美国南方各州及加勒比地区的非洲奴隶被迫在奴隶主的种植园工作,被视为跨大西洋资本主义市场经济驱动的工业化农业系统中的齿轮。但是,不少奴隶主也留出空余的土地,供奴隶种植、交易与出售食物。“这对奴隶主来说是有利可图的,“布林莫尔学院和哥本哈根大学教授 C.C.McKee 说道,因为这能够减少供养奴隶的开支。

McKee 被一幅画所吸引,它的创作者仅留下 Le Masurier 的称谓。这幅画于十八世纪七十年代在法国殖民地马提尼克岛创作(见上图),清楚地描绘了奴隶儿童吃甘蔗的景象。这是种植园单一种植的结果,但也展现了 "非洲-加勒比生态",即奴隶们在种植园边缘种植的许多非洲与本土树木和植物,包括腰果和罗望子、豌豆和杨桃。

根据当时种植园生活的历史记载,奴隶们还种植了土豆、山药、卷心菜、草药和瓜类。他们混合了加勒比本地和非洲的植物,采用了一种“克里奥尔化的食物生产方式”。

非洲社会结构得以在种植园边缘发展。在这些残余的空间里,奴隶们可以决定如何分割和耕种土地。虽然奴隶绝无可能获得这些地块的所有权,但在一些社区,地块上实行着世袭制度,且可受亲缘结构的影响。在另一些社区,这些土地则发挥着奴隶公地的作用。它们是对奴隶主世界的“抵抗基地”。

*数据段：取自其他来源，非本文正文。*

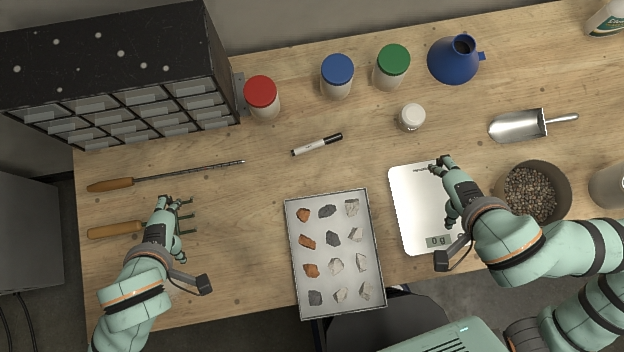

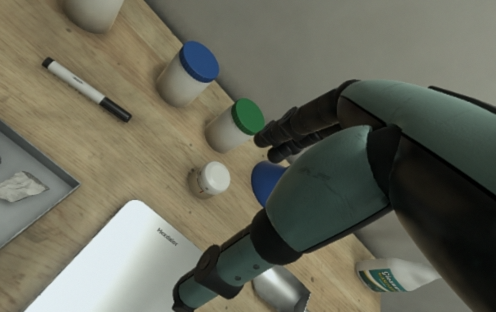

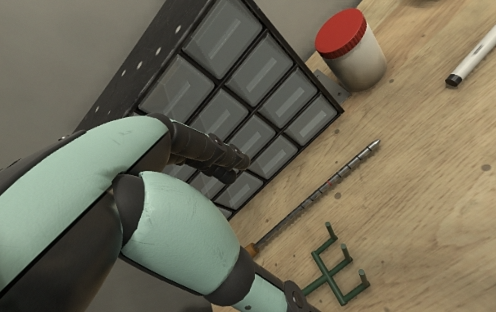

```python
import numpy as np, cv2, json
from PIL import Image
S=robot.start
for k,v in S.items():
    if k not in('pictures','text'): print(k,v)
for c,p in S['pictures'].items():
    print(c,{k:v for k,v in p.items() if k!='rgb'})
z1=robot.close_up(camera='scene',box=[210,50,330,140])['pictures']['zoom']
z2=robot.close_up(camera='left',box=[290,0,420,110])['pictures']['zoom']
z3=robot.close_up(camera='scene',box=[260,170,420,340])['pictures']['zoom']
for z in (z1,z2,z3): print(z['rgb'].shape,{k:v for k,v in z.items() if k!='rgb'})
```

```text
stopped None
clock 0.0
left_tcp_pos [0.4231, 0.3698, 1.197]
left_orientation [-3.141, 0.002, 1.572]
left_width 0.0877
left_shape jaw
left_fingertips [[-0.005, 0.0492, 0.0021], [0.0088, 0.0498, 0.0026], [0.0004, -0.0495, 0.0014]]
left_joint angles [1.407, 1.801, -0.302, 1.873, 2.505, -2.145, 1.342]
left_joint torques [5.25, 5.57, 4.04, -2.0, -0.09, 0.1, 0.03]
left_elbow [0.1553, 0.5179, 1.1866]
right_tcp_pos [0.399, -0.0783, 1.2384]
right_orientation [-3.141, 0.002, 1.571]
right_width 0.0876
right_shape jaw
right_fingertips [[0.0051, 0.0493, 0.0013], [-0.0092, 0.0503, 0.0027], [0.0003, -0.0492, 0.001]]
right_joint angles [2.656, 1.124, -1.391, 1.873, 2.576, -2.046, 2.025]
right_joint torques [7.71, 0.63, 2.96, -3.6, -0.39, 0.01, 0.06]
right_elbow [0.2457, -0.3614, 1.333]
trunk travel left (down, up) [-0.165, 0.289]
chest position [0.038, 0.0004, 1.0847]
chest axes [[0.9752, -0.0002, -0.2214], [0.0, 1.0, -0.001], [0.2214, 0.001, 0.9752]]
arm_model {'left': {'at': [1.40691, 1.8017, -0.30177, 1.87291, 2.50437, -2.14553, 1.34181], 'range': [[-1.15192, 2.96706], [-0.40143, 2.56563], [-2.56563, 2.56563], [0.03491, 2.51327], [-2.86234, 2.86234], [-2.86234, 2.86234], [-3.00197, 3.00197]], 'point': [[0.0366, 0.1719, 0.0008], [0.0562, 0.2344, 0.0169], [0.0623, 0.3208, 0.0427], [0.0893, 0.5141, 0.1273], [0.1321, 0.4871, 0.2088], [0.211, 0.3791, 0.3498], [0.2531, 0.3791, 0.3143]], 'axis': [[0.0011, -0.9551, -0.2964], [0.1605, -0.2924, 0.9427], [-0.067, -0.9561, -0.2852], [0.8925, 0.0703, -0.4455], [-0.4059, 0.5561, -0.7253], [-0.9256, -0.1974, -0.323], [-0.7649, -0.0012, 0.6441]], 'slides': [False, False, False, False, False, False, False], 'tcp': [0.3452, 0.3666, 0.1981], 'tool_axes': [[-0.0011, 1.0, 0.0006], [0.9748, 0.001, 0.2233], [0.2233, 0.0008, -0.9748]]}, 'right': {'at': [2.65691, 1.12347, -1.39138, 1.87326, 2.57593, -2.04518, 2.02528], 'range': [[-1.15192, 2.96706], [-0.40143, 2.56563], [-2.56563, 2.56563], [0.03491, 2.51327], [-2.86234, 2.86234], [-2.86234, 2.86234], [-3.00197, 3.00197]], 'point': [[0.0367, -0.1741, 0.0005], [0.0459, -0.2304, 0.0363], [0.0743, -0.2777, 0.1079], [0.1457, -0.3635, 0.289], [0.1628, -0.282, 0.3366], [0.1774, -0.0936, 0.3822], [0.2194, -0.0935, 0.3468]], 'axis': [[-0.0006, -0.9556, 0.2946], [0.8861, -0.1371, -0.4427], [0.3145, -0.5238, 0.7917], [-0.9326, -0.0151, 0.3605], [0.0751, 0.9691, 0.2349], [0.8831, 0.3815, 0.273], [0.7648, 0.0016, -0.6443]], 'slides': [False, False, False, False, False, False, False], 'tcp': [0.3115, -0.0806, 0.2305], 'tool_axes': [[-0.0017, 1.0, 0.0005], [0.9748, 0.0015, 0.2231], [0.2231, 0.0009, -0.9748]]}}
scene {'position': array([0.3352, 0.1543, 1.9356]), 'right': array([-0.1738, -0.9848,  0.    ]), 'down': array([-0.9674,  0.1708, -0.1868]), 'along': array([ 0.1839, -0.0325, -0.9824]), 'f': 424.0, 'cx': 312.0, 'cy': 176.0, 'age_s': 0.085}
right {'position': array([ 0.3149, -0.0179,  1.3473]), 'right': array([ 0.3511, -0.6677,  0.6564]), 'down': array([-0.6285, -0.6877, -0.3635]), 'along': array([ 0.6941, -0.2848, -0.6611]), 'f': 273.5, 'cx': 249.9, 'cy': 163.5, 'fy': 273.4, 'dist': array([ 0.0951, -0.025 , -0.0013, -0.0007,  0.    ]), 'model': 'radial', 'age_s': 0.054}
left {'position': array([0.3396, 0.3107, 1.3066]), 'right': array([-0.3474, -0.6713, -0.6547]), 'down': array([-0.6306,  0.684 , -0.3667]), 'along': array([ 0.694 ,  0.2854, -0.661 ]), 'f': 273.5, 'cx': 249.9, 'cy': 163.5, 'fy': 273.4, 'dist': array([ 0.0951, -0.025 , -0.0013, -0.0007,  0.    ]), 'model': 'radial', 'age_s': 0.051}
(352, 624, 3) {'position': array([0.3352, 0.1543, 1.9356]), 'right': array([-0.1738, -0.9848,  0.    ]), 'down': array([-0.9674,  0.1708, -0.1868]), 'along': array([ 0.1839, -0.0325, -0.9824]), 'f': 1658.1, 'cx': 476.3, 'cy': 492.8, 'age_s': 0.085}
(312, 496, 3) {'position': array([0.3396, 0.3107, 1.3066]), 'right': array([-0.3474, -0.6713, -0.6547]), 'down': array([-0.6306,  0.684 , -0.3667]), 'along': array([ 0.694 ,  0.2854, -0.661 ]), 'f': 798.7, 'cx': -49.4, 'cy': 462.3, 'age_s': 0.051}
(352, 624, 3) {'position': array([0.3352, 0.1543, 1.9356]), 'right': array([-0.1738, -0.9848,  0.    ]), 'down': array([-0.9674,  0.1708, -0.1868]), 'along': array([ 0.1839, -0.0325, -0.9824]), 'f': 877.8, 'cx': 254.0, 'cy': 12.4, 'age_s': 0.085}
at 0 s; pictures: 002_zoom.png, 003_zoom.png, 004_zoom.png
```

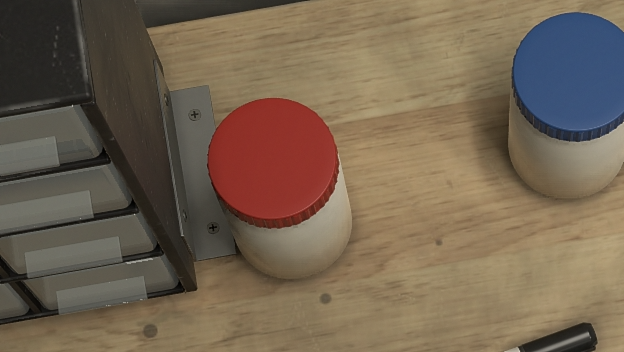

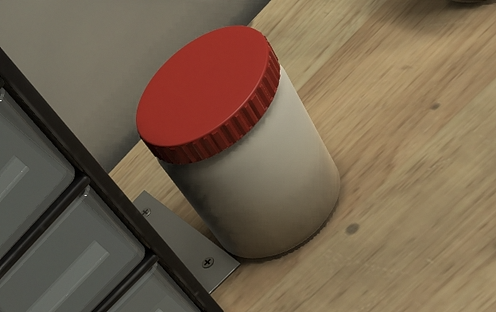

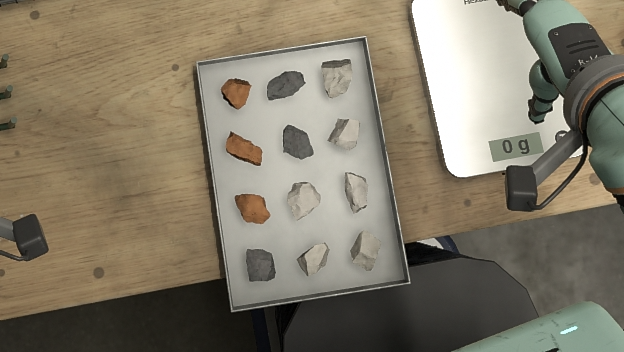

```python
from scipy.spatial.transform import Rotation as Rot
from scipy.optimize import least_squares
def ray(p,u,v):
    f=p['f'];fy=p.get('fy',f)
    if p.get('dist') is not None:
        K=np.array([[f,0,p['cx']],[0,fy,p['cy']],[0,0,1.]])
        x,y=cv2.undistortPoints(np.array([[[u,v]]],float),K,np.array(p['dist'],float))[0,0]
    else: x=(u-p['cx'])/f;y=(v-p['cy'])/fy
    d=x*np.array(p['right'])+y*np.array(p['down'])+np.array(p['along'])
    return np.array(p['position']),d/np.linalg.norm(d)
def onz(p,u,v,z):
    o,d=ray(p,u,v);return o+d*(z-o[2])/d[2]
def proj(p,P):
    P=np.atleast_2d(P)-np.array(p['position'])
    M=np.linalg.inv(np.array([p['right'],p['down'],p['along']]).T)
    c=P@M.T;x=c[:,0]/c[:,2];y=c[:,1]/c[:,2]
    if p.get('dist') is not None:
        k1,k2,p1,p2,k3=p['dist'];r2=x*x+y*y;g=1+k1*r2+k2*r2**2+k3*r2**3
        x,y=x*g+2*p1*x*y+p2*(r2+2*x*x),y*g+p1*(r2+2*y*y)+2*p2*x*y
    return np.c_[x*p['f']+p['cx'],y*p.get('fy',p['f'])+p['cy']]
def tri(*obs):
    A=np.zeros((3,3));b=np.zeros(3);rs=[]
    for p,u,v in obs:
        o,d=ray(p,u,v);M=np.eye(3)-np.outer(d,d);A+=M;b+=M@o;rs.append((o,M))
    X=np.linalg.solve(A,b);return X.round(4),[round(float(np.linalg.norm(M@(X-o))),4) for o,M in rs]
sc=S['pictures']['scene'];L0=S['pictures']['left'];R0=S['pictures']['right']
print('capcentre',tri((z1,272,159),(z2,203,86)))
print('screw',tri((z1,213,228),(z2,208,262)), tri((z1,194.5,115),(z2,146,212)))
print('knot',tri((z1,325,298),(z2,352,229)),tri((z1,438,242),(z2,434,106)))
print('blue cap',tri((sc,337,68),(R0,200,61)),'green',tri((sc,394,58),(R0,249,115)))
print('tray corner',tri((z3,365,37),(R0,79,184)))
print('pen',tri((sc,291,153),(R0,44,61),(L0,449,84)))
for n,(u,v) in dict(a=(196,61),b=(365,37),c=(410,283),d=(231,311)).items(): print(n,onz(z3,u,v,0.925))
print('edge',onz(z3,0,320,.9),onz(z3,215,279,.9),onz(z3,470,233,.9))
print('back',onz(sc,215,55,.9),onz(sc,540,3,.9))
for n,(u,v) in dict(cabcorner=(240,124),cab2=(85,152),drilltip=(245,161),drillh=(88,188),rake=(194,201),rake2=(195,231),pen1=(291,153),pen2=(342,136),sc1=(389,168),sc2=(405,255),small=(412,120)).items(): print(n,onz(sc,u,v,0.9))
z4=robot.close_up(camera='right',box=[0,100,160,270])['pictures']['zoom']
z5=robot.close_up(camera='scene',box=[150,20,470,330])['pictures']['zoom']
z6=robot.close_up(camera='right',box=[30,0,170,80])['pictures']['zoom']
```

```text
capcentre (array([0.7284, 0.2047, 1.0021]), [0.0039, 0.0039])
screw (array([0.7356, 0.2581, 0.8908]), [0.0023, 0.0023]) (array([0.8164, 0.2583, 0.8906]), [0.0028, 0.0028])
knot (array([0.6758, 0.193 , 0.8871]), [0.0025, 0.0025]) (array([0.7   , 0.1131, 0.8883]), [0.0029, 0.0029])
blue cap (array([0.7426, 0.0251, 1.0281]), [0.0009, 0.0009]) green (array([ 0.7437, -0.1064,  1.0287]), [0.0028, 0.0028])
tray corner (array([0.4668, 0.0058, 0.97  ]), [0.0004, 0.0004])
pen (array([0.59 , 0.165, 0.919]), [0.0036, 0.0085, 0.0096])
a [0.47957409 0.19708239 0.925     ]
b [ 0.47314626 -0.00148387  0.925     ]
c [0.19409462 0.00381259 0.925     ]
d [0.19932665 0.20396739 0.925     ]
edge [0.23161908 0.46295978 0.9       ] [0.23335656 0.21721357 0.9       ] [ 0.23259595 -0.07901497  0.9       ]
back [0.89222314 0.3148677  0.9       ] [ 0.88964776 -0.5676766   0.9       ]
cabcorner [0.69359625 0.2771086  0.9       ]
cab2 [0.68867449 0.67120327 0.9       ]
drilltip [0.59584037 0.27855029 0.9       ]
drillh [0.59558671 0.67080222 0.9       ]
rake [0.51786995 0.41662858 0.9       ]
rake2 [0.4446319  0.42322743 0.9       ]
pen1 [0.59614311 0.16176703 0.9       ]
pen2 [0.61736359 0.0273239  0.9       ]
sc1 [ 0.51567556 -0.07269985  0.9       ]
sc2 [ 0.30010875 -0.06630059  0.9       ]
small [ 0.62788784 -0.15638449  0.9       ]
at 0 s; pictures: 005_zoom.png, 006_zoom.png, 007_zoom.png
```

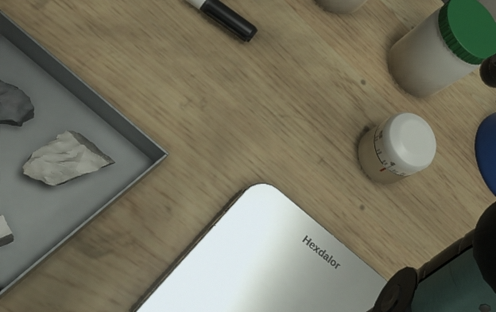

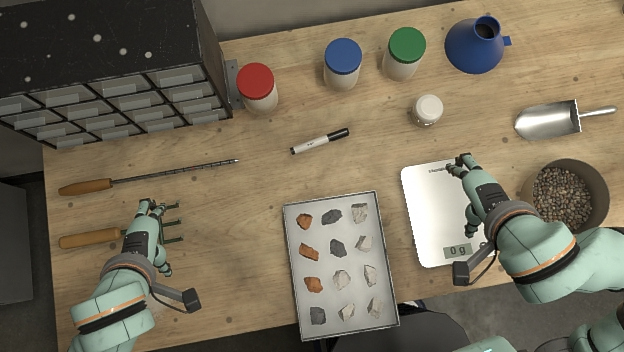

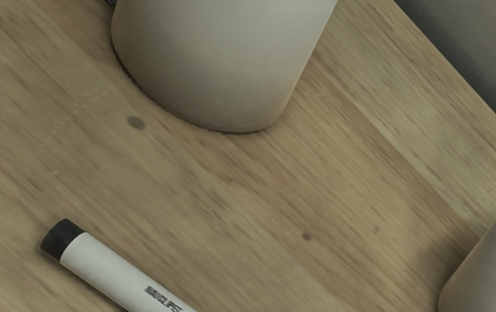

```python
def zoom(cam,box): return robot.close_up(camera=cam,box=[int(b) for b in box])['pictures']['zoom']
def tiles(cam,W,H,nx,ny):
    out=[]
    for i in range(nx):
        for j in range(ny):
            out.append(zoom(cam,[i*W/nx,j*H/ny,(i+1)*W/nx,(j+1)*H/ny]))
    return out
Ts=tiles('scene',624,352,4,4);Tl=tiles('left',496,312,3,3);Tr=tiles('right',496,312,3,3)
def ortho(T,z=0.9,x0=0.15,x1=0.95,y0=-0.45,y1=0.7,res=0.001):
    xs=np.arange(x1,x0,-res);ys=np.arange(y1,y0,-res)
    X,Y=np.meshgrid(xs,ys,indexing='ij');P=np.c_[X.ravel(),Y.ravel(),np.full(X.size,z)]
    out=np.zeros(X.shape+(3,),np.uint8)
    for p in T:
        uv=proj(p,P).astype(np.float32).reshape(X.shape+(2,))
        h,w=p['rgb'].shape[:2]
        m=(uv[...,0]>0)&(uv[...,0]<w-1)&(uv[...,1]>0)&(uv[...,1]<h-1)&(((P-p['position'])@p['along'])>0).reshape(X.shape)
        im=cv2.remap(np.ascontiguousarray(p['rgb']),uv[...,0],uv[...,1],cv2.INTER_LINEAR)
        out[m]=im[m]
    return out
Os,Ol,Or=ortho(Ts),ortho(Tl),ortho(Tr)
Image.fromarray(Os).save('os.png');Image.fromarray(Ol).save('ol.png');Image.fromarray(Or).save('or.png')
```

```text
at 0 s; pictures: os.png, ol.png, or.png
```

McKee 重点关注的画中所未描绘的是加勒比原住民在培育树木和植物方面起到的重要作用,且在许多岛屿上,他们教导非洲人如何收获并处理食物方面所起到的作用。“原住民被幽灵化了,因为他们在18世纪时已被完全驱逐。他们被杀戮或运到海外;这可谓是种族灭绝。”

美洲南部的奴隶儿童 

特拉华大学的博士生Mikayla Janee Harden解释说,奴隶儿童与美洲南部的景观也有着复杂的关系。她说,他们被危险的环境置于更大的风险之中,但也“明晰地被刻印在那个环境内”。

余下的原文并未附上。